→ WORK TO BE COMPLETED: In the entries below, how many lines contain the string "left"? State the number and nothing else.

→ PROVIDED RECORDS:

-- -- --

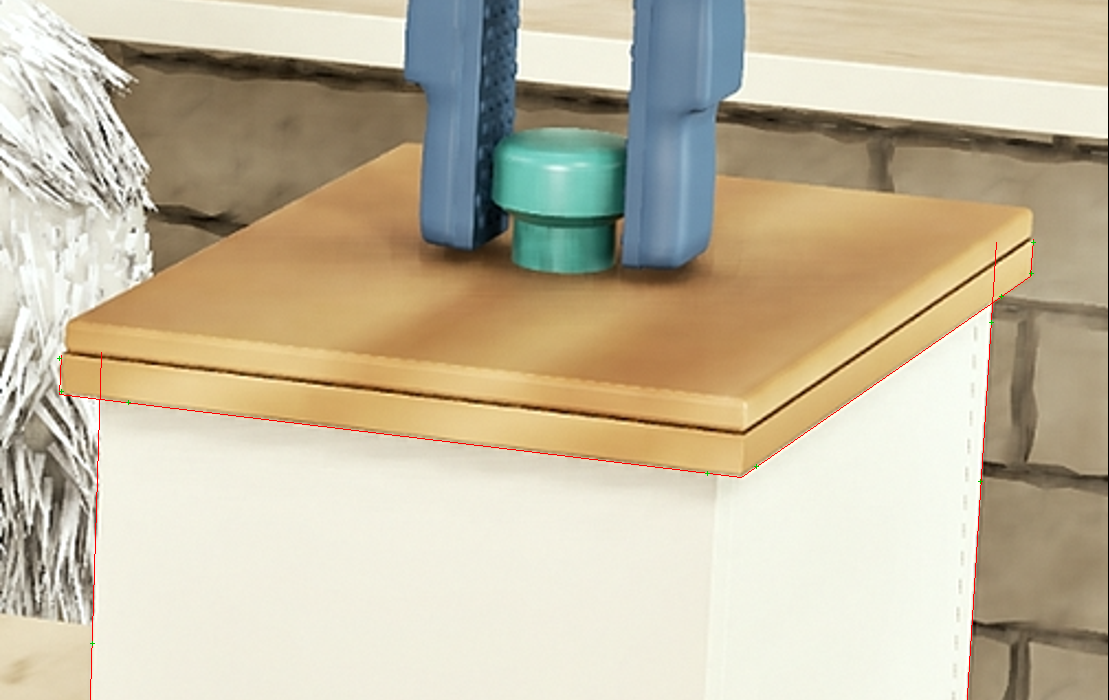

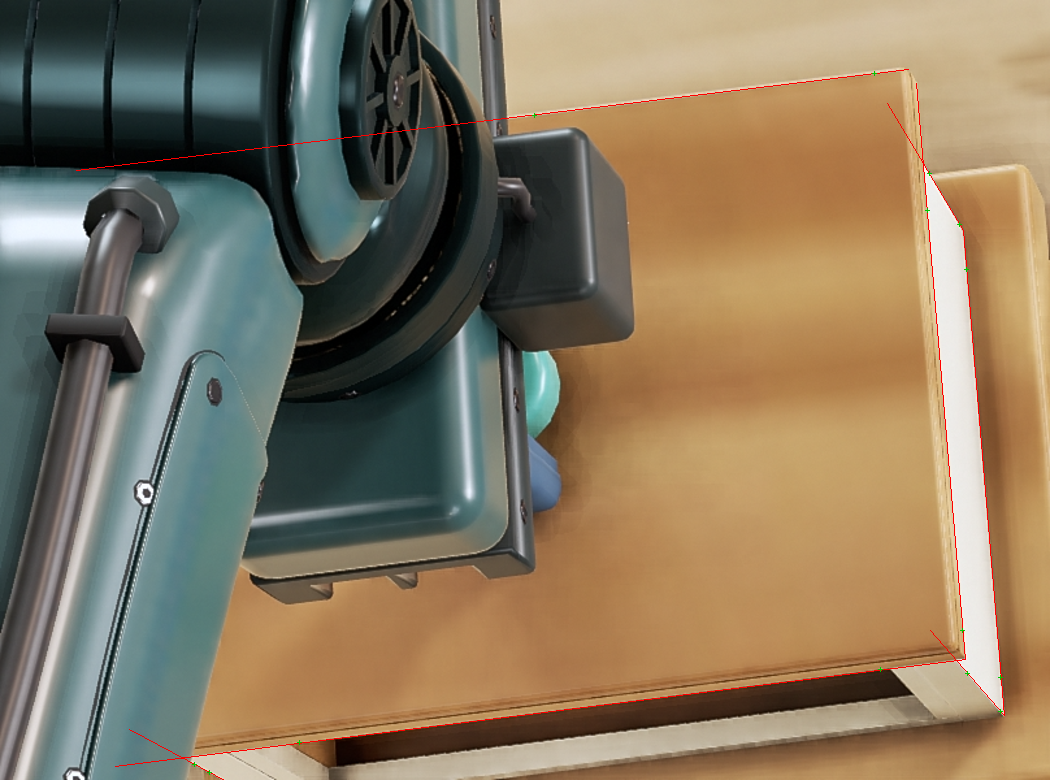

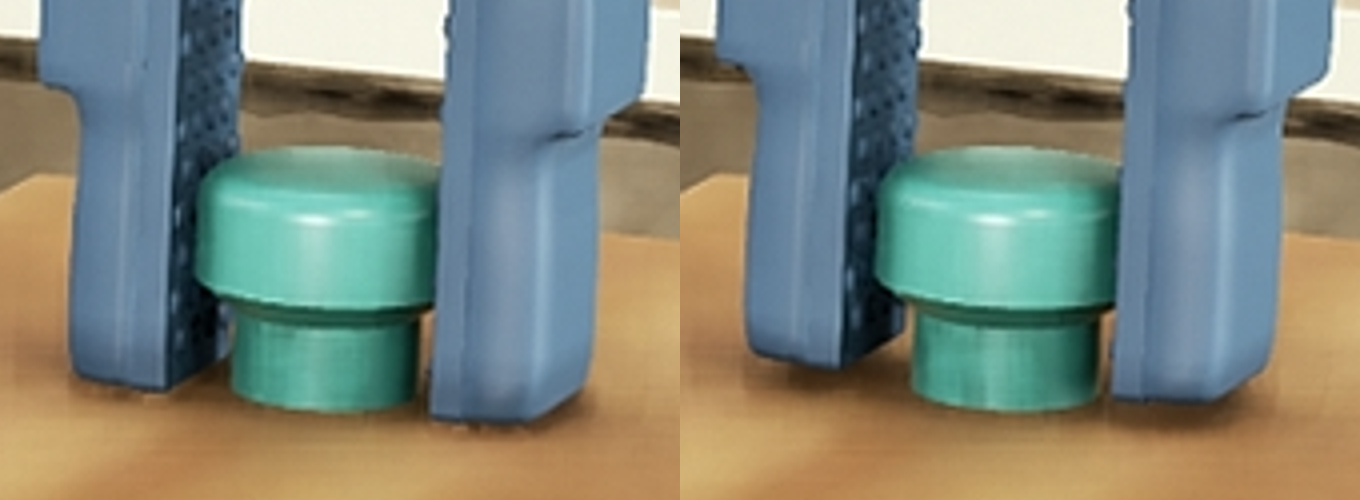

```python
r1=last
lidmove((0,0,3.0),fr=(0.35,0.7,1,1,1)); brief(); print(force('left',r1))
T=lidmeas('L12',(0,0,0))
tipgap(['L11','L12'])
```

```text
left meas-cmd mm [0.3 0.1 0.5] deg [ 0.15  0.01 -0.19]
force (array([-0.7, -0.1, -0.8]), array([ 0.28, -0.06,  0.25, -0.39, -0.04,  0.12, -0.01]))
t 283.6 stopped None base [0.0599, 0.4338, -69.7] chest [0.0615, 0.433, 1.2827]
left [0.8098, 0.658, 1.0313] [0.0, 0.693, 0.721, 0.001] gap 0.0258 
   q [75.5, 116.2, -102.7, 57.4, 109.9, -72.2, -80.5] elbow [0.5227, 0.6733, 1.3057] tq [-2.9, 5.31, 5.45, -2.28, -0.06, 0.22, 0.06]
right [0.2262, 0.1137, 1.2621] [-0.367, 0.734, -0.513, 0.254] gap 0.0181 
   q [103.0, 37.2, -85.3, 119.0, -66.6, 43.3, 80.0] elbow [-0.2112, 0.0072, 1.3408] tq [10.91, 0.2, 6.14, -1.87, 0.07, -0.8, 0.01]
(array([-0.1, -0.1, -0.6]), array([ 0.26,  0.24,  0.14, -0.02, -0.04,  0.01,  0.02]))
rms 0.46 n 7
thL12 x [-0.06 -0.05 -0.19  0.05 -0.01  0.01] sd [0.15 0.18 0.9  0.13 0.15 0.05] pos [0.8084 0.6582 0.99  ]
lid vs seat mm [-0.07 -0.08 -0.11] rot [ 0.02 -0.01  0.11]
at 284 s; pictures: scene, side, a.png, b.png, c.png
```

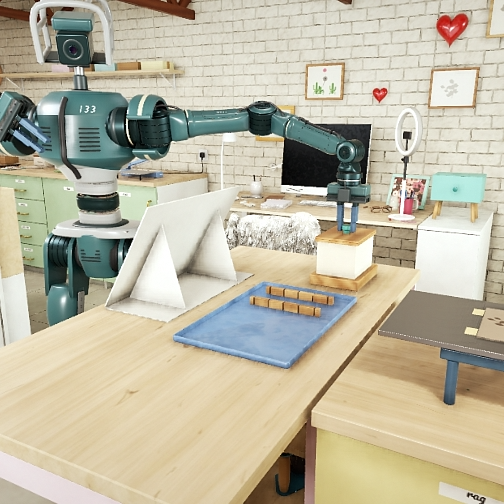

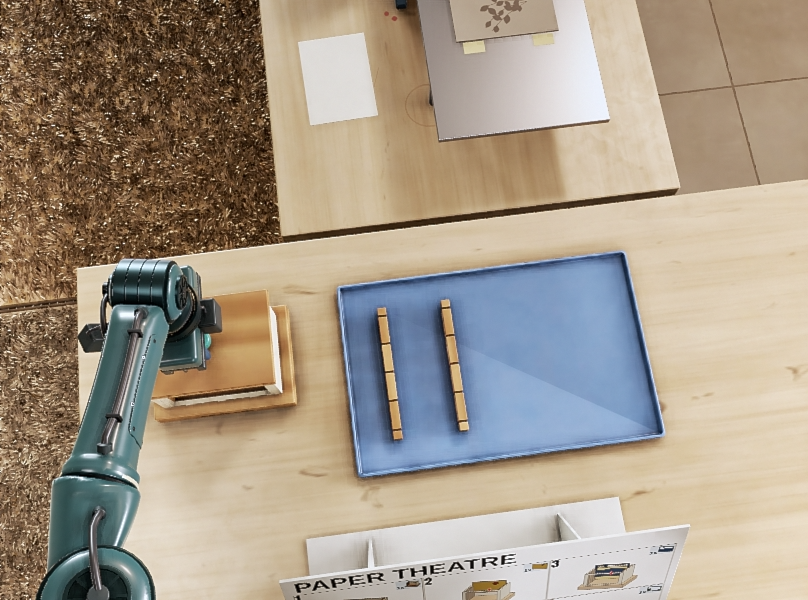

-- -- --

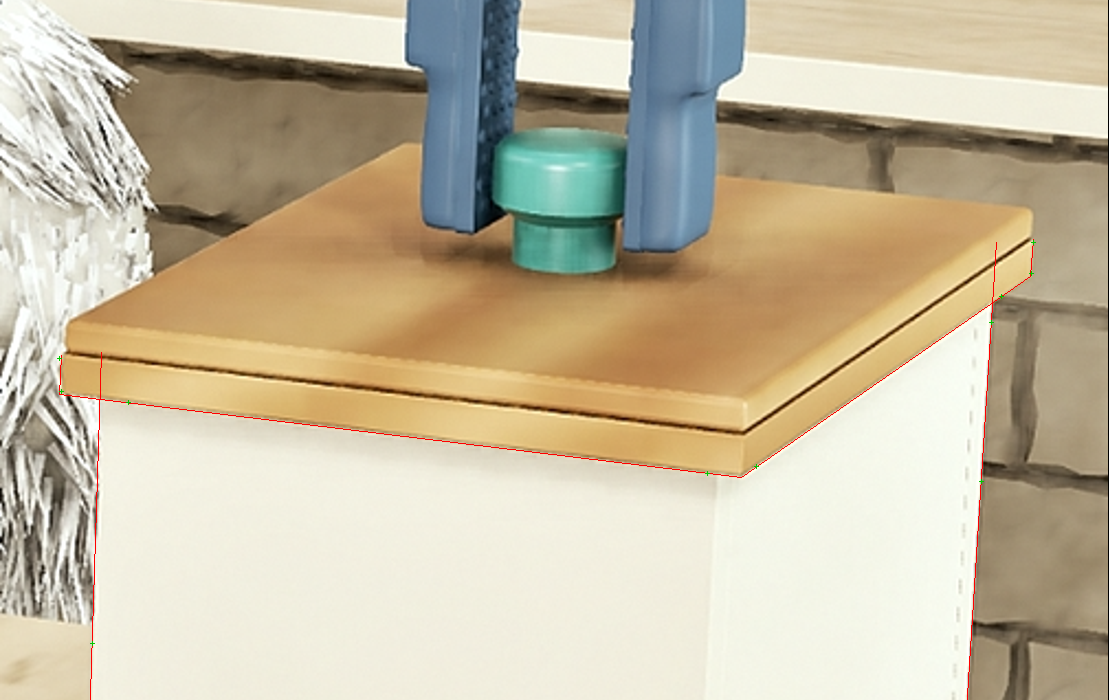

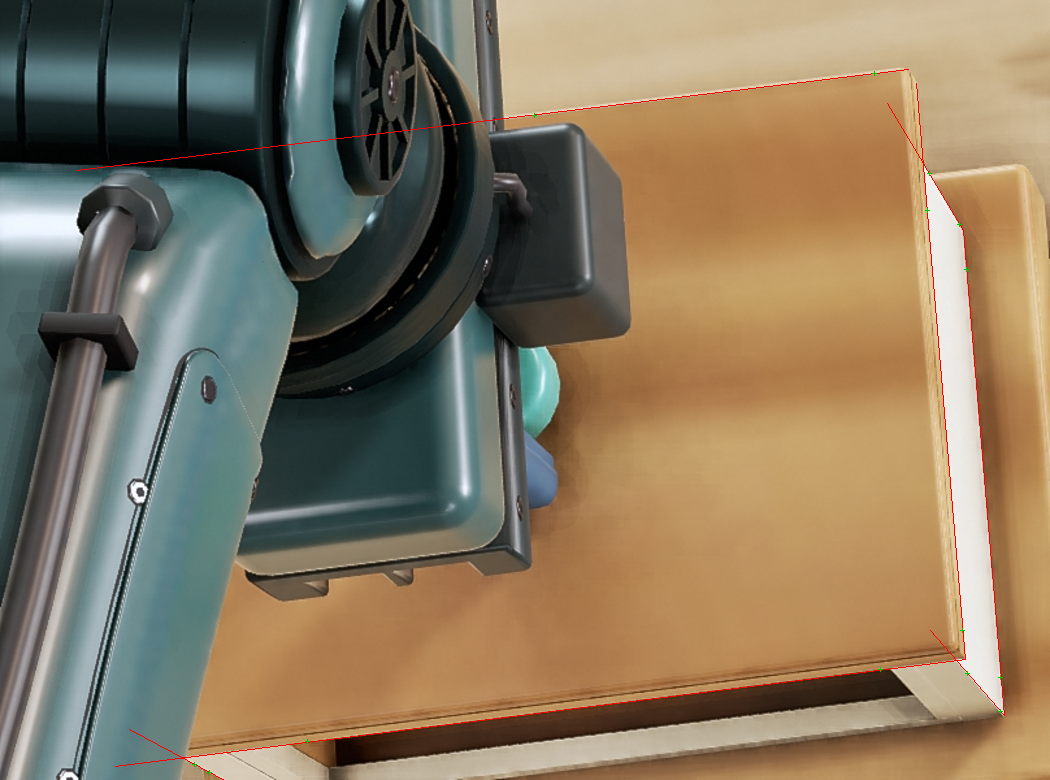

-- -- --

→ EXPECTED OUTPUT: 3